Department of Markets and Transport

Department overview
- Formed: 10 December 1928
- Preceding Department: Department of Works and Railways – for Commonwealth railways and war service homes Department of Markets (I);
- Dissolved: 21 April 1930
- Superseding Department: Department of Markets (II) Department of Transport (I);
- Jurisdiction: Commonwealth of Australia
- Headquarters: Collins Street, Melbourne
- Ministers responsible: Thomas Paterson, Minister (1928–1929); Parker Moloney, Minister (1929–1930);
- Department executive: Herbert Charles Brown, Secretary;

= Department of Markets and Transport =

Australian government department, 1928–1930

The Department of Markets and Transport was an Australian government department that existed between December 1928 and April 1930.

==History==
When the Department was abolished, it was split into the Department of Markets (II) and the Department of Transport (I), and its functions divided between the two entities.

==Scope==
Information about the department's functions and government funding allocation could be found in the Administrative Arrangements Orders, the annual Portfolio Budget Statements and in the Department's annual reports.

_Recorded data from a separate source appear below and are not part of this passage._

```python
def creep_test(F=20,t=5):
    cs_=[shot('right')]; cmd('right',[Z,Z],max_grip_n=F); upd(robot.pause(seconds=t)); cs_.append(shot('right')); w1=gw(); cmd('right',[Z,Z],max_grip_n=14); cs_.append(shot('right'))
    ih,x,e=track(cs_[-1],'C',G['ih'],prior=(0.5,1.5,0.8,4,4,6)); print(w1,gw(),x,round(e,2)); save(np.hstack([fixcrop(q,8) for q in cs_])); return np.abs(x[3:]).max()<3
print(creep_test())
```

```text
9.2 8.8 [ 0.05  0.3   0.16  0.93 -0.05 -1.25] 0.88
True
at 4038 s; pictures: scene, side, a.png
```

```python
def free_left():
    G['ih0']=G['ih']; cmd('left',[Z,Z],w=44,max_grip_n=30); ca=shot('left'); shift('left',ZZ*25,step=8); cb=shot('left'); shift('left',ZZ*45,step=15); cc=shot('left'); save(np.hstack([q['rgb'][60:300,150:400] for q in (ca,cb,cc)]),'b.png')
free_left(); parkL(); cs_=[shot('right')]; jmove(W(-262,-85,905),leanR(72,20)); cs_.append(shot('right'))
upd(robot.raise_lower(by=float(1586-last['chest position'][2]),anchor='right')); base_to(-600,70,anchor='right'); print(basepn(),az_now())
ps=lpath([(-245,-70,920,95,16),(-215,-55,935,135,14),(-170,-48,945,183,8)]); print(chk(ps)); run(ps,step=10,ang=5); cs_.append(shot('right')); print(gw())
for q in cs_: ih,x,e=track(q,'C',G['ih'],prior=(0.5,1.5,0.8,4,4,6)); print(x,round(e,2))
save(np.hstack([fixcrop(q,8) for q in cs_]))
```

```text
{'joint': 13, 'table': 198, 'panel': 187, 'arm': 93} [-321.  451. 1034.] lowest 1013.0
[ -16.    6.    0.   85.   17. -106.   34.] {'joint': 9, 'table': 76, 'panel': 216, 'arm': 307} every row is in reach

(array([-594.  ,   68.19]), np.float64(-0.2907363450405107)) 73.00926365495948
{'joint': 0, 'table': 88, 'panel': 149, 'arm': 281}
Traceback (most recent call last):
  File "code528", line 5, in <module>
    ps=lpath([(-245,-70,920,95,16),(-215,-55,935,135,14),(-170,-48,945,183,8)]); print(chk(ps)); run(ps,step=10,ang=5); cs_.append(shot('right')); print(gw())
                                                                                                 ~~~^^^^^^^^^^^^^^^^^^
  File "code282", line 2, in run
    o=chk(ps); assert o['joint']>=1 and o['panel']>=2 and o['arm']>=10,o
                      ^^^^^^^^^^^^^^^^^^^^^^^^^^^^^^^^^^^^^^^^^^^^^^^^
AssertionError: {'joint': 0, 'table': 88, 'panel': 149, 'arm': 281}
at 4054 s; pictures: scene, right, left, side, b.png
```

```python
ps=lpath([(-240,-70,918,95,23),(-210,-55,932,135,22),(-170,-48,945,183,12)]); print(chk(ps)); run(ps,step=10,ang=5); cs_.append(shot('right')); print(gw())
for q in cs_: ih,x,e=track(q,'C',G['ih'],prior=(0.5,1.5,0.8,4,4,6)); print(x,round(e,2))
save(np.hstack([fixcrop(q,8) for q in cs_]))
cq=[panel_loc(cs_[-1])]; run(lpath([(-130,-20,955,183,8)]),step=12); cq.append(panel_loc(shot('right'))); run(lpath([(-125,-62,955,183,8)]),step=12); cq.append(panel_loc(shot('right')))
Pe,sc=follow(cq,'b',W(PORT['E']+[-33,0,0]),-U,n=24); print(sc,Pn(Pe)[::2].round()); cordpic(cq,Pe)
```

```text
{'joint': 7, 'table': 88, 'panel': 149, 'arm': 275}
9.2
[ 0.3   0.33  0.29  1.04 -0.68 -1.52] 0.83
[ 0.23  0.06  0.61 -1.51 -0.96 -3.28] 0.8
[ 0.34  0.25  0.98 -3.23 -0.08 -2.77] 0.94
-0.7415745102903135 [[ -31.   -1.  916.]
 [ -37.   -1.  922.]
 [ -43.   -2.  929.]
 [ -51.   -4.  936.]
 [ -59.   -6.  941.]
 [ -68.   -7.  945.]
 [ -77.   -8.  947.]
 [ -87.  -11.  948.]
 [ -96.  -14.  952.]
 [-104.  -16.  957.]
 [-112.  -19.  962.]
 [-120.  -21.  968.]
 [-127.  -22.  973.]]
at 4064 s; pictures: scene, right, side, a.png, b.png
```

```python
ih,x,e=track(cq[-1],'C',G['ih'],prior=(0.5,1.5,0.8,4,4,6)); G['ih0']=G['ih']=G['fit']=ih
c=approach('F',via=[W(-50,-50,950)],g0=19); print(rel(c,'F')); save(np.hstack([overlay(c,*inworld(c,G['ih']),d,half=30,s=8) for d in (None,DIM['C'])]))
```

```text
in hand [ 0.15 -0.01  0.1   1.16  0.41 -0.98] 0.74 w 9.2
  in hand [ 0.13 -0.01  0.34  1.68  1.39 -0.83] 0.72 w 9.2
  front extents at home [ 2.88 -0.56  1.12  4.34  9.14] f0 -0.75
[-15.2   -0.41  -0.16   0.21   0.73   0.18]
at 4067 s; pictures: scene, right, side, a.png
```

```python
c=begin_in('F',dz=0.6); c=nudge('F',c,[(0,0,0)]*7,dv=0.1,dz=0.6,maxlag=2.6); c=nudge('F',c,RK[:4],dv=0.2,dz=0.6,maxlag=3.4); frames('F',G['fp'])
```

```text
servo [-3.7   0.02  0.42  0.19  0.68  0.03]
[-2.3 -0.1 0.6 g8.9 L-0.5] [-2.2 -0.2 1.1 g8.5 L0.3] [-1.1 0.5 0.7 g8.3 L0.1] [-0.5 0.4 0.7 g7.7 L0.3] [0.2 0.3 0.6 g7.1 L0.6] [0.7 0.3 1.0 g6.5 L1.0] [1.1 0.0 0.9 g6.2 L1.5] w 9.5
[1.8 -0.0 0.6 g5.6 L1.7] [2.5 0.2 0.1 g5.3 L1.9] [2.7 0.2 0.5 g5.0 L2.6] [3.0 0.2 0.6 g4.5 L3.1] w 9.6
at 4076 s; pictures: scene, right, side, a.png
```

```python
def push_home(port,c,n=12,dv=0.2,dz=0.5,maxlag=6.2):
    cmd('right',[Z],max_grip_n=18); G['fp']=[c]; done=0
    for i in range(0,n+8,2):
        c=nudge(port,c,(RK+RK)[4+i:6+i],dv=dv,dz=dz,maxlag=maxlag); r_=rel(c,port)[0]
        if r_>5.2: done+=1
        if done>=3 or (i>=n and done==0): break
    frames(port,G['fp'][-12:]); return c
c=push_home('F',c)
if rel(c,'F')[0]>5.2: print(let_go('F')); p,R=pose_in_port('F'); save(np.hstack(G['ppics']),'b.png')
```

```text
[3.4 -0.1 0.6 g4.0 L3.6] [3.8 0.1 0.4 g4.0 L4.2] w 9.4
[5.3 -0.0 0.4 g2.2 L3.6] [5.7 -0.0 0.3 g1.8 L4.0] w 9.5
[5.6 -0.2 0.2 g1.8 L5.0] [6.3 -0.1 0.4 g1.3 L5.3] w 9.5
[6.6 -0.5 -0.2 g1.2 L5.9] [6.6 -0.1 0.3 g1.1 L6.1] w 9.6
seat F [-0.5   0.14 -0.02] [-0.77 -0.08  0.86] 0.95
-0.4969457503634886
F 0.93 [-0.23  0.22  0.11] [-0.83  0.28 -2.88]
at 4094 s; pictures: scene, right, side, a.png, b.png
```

At its creation, the Department was responsible for the following:
- Advances for purchase of wire and wire netting by settlers
- Assisting the following organisations
  - Dairy Produce Export Control Board
  - Dried Fruits Export Control Board
  - Dried Fruits Advances Repayments Board
  - Australian Dairy Council
  - Canned Fruits Export Control
- Board Board of Trade Collections and dissemination of commercial and industrial information
- Inspection, grading, packing and marketing of butter, cheese and other dairy products, meat, fresh, dried and canned fruits, seeds, vegetables, jams, honey etc., exported from the Commonwealth
- Lighthouses, lightships, beacons and buoys
- Matters connected with the overseas marketing of Australian produce exported, including applications for financial assistance in connection therewith
- Navigation and shipping
- Railways
- Representation at international exhibitions
- Rural credits
- Trade publicity and advertising in the United Kingdom and other overseas countries
- War service homes

==Structure==
The Department was a Commonwealth Public Service department, staffed by officials who were responsible to the Minister for Markets and Transport, Thomas Paterson until October 1929 and then Parker Moloney.